Fair Trade Coffee in Peru: An Economist's Notebook

Travelogue of a social scientist studying Fair Trade on a Fulbright in Peru. Personal anecdotes and interviews with coffee growers, importers, and exporters, as well as Andean cultural leaders, Limeña intellectuals, business people, professors, writers, and anyone else I meet on the journey. Fair Trade as both an alternative to the dominant model of globalization and as a way of life that is practiced by an increasing number of people who testify to its great benefits.

Friday, September 29, 2006

saludos de Lima!

Greetings from Lima!

It has been quite a three days - I have landed in the midst of a hard-working, committed group of people, in a vast, sprawling city. It's 7:20 in the evening and I'm at the offices of the Junta Nacional de Café - yep, still at work. Why am I still at work?
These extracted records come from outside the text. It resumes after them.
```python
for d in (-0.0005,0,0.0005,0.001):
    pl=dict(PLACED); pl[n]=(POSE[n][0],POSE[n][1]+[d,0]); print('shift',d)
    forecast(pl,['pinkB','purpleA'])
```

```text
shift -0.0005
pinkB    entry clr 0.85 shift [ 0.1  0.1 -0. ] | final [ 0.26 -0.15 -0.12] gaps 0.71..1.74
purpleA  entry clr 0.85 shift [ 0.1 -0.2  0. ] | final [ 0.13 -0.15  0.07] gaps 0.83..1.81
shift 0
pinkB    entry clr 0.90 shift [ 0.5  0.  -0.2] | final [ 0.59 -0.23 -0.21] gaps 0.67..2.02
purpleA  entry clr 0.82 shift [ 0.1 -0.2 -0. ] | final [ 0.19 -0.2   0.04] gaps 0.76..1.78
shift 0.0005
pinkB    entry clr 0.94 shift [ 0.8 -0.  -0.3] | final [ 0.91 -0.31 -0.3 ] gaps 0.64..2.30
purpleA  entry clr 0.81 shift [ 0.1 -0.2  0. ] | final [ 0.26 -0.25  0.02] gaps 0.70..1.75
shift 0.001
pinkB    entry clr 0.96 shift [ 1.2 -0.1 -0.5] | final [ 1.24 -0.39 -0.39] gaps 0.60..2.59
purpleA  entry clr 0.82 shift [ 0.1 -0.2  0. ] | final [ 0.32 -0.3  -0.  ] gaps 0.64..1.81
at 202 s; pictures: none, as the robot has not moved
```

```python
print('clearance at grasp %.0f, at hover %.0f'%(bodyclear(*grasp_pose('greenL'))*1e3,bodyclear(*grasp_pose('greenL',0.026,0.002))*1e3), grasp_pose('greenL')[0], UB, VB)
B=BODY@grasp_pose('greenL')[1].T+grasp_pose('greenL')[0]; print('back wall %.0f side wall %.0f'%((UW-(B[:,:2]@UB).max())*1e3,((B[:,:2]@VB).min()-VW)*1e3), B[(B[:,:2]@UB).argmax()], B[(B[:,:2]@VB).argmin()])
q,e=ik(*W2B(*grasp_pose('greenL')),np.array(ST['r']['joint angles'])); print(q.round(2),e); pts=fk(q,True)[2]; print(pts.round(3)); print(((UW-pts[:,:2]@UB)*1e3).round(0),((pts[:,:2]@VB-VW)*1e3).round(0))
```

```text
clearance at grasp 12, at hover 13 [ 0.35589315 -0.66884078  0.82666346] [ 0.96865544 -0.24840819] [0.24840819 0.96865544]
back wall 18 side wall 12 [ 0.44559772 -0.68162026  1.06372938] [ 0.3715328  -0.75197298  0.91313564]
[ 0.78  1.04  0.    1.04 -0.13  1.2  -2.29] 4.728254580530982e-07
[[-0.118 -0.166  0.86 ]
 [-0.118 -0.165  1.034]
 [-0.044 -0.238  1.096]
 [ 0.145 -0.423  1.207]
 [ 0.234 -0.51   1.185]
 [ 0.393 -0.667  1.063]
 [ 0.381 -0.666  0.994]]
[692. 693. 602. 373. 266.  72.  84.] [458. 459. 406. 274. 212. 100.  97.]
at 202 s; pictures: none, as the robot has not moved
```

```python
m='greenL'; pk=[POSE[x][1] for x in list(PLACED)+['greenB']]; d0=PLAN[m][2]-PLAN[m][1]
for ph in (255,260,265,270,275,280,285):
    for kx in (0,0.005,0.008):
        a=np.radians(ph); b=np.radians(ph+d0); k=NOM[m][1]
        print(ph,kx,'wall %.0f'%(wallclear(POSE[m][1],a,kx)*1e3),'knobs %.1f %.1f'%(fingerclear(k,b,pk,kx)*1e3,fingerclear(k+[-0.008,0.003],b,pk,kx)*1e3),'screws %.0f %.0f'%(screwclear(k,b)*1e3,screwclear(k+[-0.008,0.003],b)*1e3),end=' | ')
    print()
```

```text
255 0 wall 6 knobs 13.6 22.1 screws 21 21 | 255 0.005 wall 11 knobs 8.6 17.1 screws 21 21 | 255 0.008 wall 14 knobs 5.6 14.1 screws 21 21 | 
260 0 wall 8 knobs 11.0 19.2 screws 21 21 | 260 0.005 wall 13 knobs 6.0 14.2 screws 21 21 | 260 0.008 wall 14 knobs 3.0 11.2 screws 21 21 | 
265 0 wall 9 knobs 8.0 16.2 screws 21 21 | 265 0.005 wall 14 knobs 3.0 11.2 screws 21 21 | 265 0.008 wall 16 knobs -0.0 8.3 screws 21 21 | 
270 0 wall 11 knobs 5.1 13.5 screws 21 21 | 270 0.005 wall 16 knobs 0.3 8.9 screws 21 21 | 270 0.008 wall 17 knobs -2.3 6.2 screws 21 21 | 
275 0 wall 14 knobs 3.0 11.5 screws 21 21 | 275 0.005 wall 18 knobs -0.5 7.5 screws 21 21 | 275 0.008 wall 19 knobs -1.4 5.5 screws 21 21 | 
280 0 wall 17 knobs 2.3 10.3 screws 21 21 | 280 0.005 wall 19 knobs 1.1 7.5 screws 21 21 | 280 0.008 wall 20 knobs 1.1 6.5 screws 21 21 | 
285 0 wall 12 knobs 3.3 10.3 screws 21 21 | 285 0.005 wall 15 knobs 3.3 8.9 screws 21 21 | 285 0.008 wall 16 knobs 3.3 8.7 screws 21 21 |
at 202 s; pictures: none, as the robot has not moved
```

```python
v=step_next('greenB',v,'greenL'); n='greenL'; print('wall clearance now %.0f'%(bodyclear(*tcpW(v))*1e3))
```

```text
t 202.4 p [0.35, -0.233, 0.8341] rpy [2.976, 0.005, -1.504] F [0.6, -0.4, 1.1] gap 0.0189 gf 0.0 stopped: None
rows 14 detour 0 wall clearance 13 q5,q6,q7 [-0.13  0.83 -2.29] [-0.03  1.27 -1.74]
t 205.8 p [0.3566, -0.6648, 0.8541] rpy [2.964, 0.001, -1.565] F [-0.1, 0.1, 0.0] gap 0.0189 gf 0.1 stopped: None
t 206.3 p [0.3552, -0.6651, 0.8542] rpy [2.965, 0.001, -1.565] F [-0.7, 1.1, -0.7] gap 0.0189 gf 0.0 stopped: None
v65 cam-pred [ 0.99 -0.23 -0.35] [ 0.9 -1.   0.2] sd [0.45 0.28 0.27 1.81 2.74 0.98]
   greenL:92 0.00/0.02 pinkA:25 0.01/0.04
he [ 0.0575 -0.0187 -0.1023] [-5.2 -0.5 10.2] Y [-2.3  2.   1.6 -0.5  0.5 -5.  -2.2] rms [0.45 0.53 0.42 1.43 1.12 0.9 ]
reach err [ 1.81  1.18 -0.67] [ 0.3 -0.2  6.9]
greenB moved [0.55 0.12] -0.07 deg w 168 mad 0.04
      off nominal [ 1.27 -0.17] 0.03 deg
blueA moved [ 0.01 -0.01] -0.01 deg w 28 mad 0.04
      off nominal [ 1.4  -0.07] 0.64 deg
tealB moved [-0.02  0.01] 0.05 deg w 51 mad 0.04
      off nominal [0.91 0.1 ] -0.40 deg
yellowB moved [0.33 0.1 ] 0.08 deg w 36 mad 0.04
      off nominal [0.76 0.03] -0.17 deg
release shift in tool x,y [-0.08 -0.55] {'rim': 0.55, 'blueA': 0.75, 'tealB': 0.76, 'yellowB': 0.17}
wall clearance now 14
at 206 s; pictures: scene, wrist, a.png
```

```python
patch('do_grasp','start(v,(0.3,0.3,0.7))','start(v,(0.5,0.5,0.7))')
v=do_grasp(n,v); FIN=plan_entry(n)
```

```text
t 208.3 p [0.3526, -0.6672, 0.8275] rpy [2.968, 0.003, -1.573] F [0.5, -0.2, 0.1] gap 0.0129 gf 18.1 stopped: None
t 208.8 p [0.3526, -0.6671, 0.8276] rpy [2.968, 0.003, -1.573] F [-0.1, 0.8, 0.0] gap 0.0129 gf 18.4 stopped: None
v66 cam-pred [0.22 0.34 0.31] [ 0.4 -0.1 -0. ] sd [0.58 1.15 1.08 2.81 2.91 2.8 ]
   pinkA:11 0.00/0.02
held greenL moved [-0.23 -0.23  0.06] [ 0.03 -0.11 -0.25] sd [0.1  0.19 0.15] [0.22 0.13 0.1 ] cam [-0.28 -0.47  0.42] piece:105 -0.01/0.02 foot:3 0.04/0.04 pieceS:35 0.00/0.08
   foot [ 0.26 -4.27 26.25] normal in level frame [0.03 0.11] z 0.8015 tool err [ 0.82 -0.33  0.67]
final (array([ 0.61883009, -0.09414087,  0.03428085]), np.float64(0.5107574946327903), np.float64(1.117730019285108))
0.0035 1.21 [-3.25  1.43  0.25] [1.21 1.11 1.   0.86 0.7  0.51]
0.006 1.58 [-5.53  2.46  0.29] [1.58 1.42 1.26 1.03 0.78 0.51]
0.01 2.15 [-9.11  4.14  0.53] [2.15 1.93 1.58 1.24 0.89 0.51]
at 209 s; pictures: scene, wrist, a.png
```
Well, three reasons - there's a lot to do, the Internet's fast, and I've got to buttonhole the Executive Secretary and my advisor, Lorenzo Castillo, before the weekend comes and he goes to Switzerland for the week to battle with the corporate giants who are trying to establish a fake Fair Trade called 4C, or "Common Code for the Coffee Community." He's in a meeting now.

Those of you who are interested in coffee and social justice may have heard something about this 4C business. Don't believe the hype. From reading their documents between the lines, the 4C looks to me for all the world like a supreme example of Orwellian double-talk - an endless rigmarole of meetings, evaluation forms, declarations, panels, and "forums," the point of which is to generate additional piles of paperwork featuring a lot of vague, toothless jawboning about "sustainability," "participation," "communications strategies," "tripartite multi-stakeholder approaches," and the like, all of which is supposed to support a so-called "Code Matrix" the content of which is given exactly zero mention. Does this sound familiar to anyone? Participants involve - yes, you guessed it: Kraft, Nestlé, Sara Lee, and Tchibo (a huge importer). Also Oxfam, for some reason. I guess they think they can mitigate an otherwise unmitigated disaster? Who knows.

Last night a congresswoman came to meet with the Junta, and I sat in on the meeting. Interesting stuff. Lorenzo gave a fantastic presentation, in fact one of the best that I have ever seen. This is a man who works about twelve hours a day representing one of the most progressive national agricultural associations in the world. He is completely plugged into organic and Fair Trade channels, and has a deep understanding of the extreme poverty most coffee growers face. He is an extremely articulate, as well as warm and friendly man, besides. You can tell I'm excited to have him as my in-country advisor.

Details, details. Here are some good ones.

-At one point there was a law that set aside a portion of the proceeds from agricultural exports, including coffee, and invested that portion in local agricultural extension services. It was abolished under Fujimori, himself an agricultural economist, in the 1990s. Since then the problem of under-investment in agricultural regions has gotten worse. Hooray for neo-liberalism!

-Here in Peru, chemical-intensive agriculture gets favorable tax treatment over non-chemical, including organic, agriculture. In other words, Peruvian agricultural policy is exactly backwards. Lorenzo believes that this policy is designed to punish the growing methods of the indigenous people, and I am well inclined to believe him. An unholy alliance of modernism and racism.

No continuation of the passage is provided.